Don't get me wrong. I'm not against teaching the fundamentals, and I'm not even sure I agree with MIT's decision on this. But I will say I can understand it and cede that it has some merit.
And all of that said, I'll go back to what I said earlier.. to me, the important thing is to continue learning even after college, including going back to fundamentals like building circuits from individual transistors and what-not. That stuff has value, you there's no reason to think you can't be productive even without that.
I mean, if you think about it, every field eventually segments into layers where certain practitioners treat some things as a black box. Does an engineer building a car also need to be a metallurgist or materials scientist? No, he/she just grabs a book, and looks up the parameters for the correct material for the application at hand. Etc.
S-expressions just weren't up to snuff because there's no standard way to do key-value mapping.
> S-expressions just weren't up to snuff because there's no standard way to do key-value mapping.
That's not true. There are two standard ways to do this: a-lists and p-lists.
I don't like it, but I think it's an unavoidable consequence of computing's evolution into ubiquity.
The fundamentals are fundamental. They don't change very fast.
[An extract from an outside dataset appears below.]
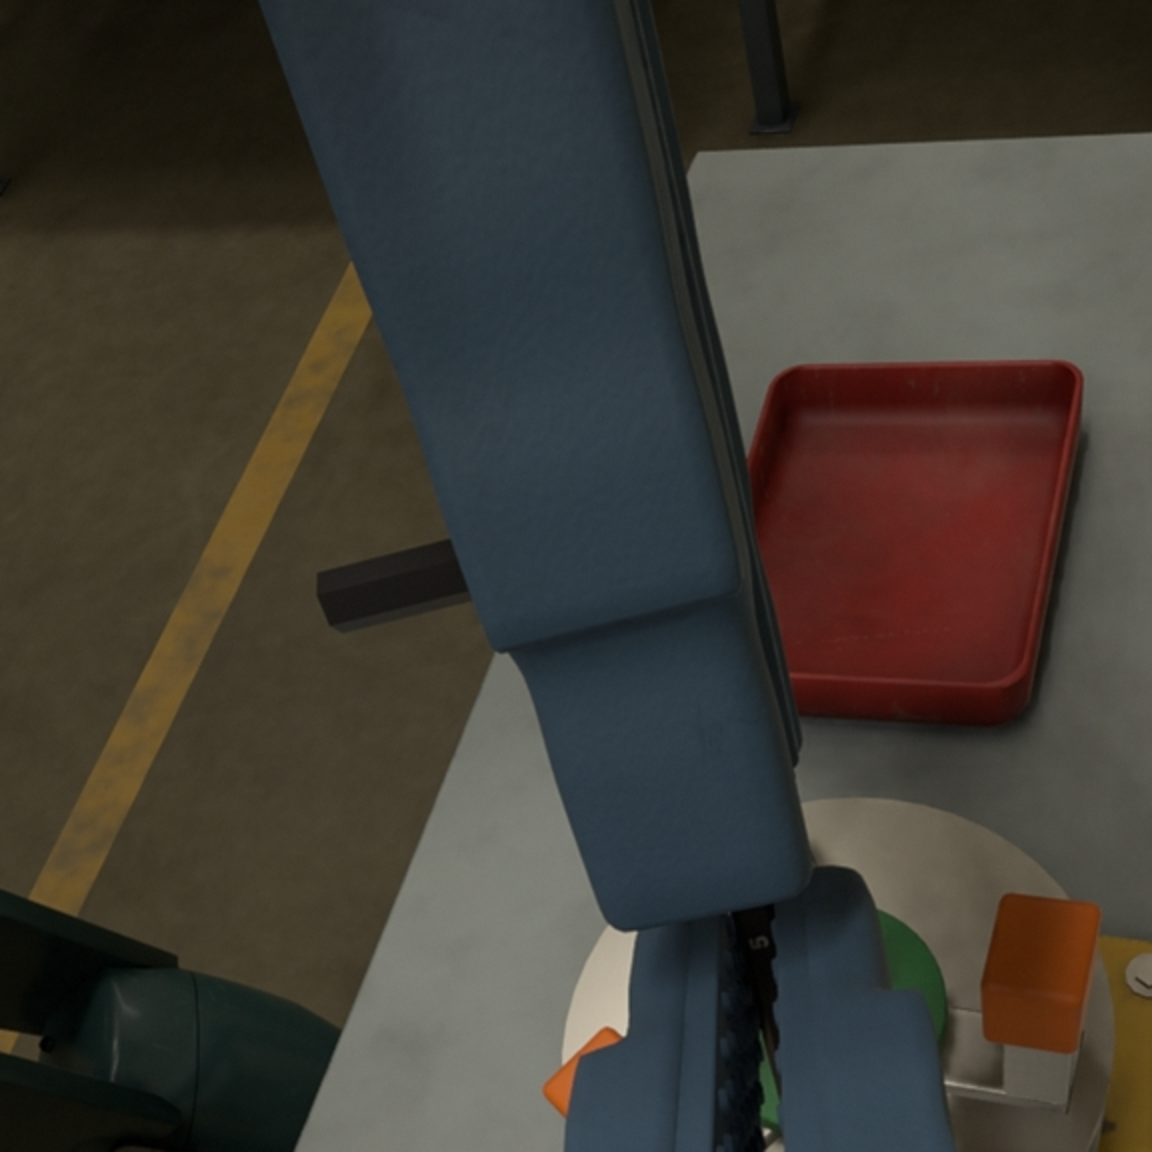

Applications change all the time. So do frameworks. But there's very little genuinely new in most frameworks, or in most languages for that matter. They're mostly repackagings of the same few ideas.
Which is why it's a lot easier to pick up applications and do a good job with them if you know the fundamentals than if you're hacking away without any contextual or historical understanding.
Meanwhile someone is going to have to do the next generation of pure research, and it's a lot harder to do something creative and interesting in CS if all you've ever known is js, Python, and Ruby.
The reality is that software quality is decreasing. Never mind maintainability or even documentation - applications are becoming increasingly buggy and unreliable.
It's common in the UK now for bank systems to crash. Ten years ago it was incredibly rare, and twenty years ago it was practically unthinkable.
Software is too important to be left to improvisation and busking. So "just learn to make applications from other applications" is not a welcome move.
What else would you recommend adding to the fundamentals list?
I find funny that only last year with MVC scaffolding generators I can do forms to access a database just as easily as I was doing them in Foxpro 20 years ago.
Yes, now it is client server, safe against common hacking attacks, responsive, etc. But it's been 20 years !
And the productivity valley between both points is abysmal.